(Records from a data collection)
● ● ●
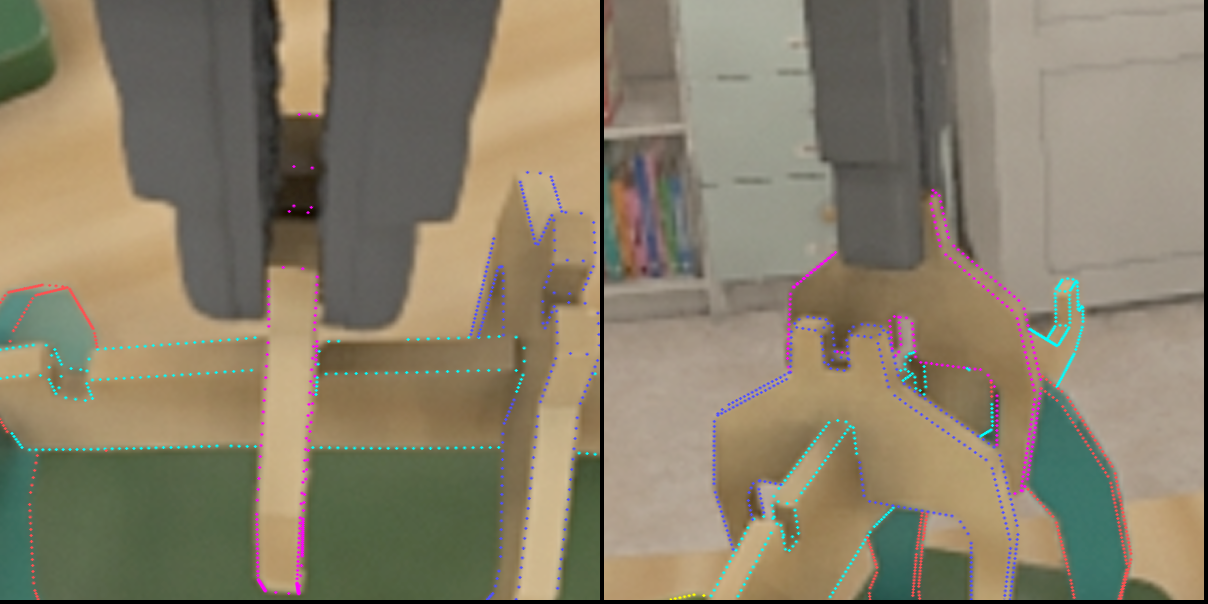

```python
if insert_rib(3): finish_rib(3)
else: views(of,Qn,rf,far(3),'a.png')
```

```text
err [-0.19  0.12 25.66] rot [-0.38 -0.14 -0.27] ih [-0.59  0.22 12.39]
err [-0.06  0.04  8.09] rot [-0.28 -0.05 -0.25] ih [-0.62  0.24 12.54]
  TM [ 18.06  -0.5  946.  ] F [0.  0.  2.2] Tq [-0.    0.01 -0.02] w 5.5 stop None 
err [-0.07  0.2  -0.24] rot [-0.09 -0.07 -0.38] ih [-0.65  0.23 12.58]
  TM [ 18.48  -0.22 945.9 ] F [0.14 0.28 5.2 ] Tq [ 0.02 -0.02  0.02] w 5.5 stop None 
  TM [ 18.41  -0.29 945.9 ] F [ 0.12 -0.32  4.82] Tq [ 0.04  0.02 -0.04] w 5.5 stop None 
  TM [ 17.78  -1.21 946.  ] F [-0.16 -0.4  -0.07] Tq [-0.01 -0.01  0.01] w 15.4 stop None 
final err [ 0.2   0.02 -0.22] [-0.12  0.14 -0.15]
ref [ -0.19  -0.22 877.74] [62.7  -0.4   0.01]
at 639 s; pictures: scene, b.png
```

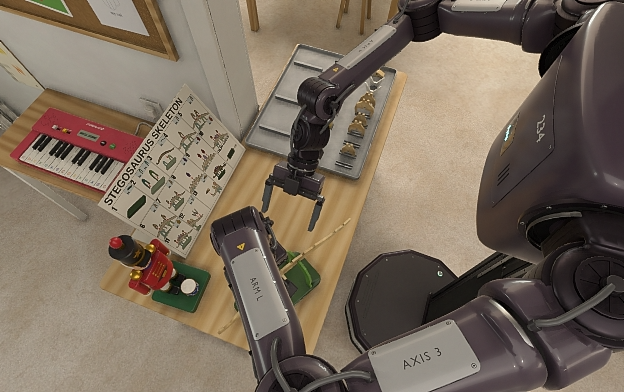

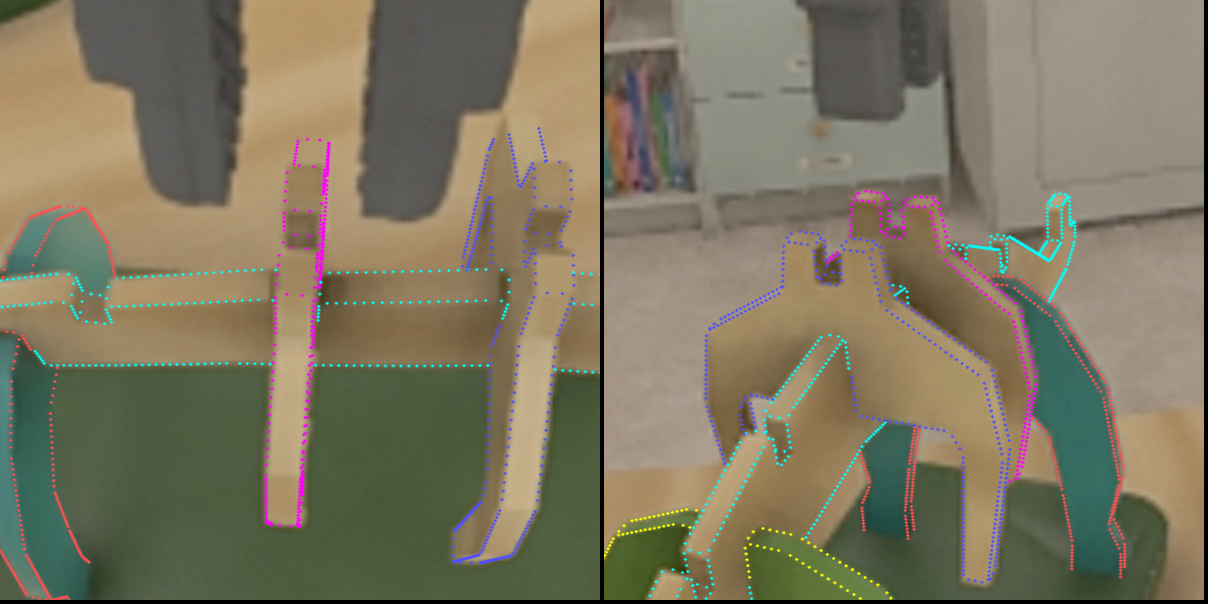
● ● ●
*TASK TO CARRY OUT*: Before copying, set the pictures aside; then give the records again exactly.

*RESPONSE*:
```python
if insert_rib(3): finish_rib(3)
else: views(of,Qn,rf,far(3),'a.png')
```

```text
err [-0.19  0.12 25.66] rot [-0.38 -0.14 -0.27] ih [-0.59  0.22 12.39]
err [-0.06  0.04  8.09] rot [-0.28 -0.05 -0.25] ih [-0.62  0.24 12.54]
  TM [ 18.06  -0.5  946.  ] F [0.  0.  2.2] Tq [-0.    0.01 -0.02] w 5.5 stop None 
err [-0.07  0.2  -0.24] rot [-0.09 -0.07 -0.38] ih [-0.65  0.23 12.58]
  TM [ 18.48  -0.22 945.9 ] F [0.14 0.28 5.2 ] Tq [ 0.02 -0.02  0.02] w 5.5 stop None 
  TM [ 18.41  -0.29 945.9 ] F [ 0.12 -0.32  4.82] Tq [ 0.04  0.02 -0.04] w 5.5 stop None 
  TM [ 17.78  -1.21 946.  ] F [-0.16 -0.4  -0.07] Tq [-0.01 -0.01  0.01] w 15.4 stop None 
final err [ 0.2   0.02 -0.22] [-0.12  0.14 -0.15]
ref [ -0.19  -0.22 877.74] [62.7  -0.4   0.01]
at 639 s; pictures: scene, b.png
```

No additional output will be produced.